While recently winging my way across the South Pacific, I spotted an unusual job offer:
WANTED: Social worker, tax free salary of $60,000 with free accommodation and transportation, no experience necessary, must be flexible and self-sufficient.
With the unemployment rate stuck at 9.1%, and running as high as 45% for recent college grads, I was amazed that they were even advertising for such a job. Usually such plum positions get farmed out to a close relative of the hiring officials involved. Intrigued, I read on.
To apply you first had to fly to Auckland, then catch a flight to Tahiti. After that you must endure another long flight to the remote Gambler Island, then charter a boat for a 36 hour voyage. Once there, you had to row ashore to a hidden cove, as there was no dock, or even a beach.

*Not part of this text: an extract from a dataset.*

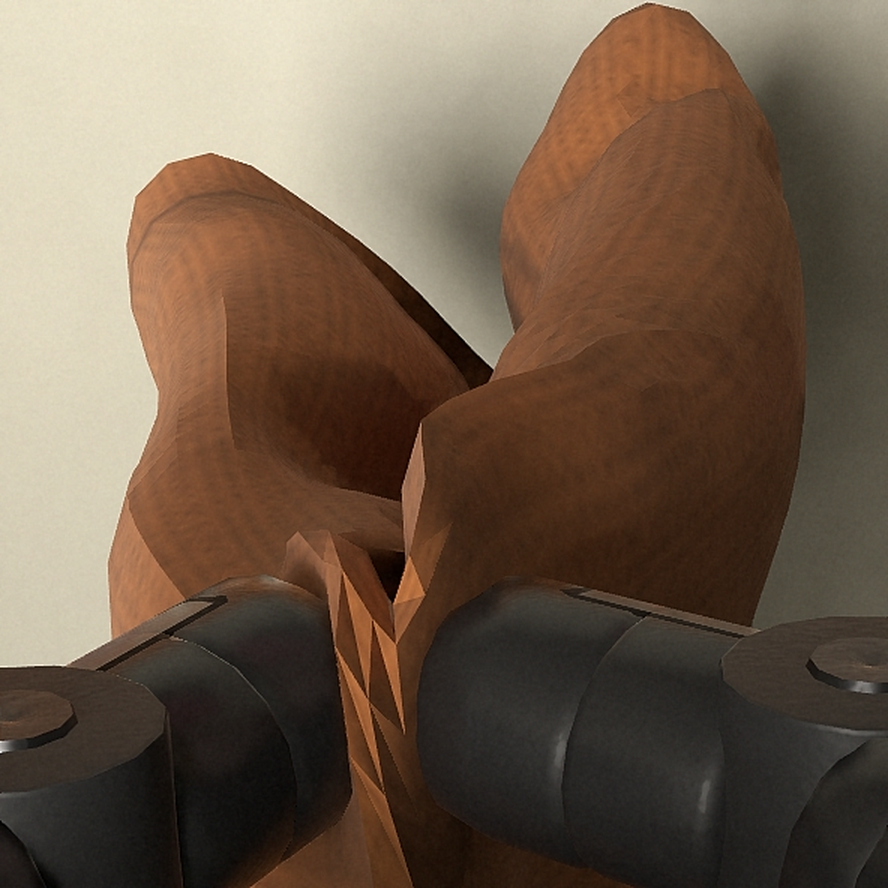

It turns out that the job of a lifetime is on remote Pitcairn Island, some 2,700 miles ENE of New Zealand, home to the modern decedents of the mutineers of the HMS Bounty. History buffs will recall that in 1790 Fletcher Christian led a rebellion against the tyrannical Captain William Bligh, casting him adrift in a lifeboat.
He then kidnapped several Tahitian women and disappeared of the face of the earth. When he stumbled across Pitcairn, which was absent from contemporary charts, he burned the ship to avoid detection. An off course British ship didn?t find the island until some 40 years later, only to find that Christian had been killed for his involvement in a love triangle decades earlier.

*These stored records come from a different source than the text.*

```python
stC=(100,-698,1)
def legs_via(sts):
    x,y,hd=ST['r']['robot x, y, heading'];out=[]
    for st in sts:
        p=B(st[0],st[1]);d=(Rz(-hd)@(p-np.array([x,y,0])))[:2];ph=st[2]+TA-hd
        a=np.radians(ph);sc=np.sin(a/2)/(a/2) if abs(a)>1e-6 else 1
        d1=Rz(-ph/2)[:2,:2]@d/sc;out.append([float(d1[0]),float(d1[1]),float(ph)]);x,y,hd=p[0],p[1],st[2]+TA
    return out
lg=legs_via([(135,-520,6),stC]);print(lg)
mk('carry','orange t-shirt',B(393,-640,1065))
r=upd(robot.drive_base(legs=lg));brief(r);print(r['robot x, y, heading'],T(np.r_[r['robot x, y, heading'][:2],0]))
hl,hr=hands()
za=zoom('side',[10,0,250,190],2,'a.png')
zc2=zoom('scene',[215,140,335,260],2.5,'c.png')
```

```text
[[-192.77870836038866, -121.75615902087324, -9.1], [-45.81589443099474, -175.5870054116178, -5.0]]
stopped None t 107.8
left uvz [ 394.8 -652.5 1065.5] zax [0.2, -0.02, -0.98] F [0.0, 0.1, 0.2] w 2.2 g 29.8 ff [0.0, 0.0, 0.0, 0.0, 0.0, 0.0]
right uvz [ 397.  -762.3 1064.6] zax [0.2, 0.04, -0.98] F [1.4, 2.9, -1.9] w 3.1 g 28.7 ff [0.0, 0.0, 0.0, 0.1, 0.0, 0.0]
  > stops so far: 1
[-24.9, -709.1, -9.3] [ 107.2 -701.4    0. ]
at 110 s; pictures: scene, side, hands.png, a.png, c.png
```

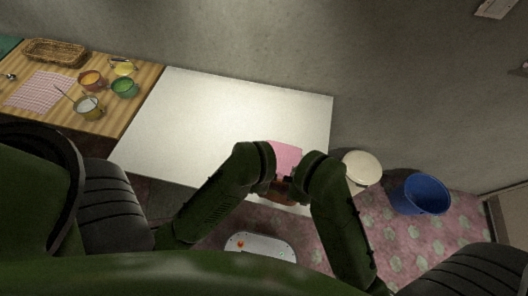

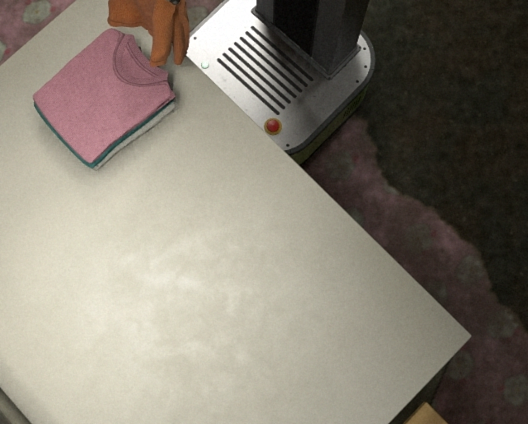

The job is not without its challenges. There is one doctor, and electric power is switched on only 10 hours a day. Supply ships visit only every three months. The local language is a blend of 18th century English and Tahitian called Pitkern, for which there is no dictionary. Previous workers have a history of going native. Oh, and 10% of the island?s 54 residents are registered sex offenders, due to its long history of incest.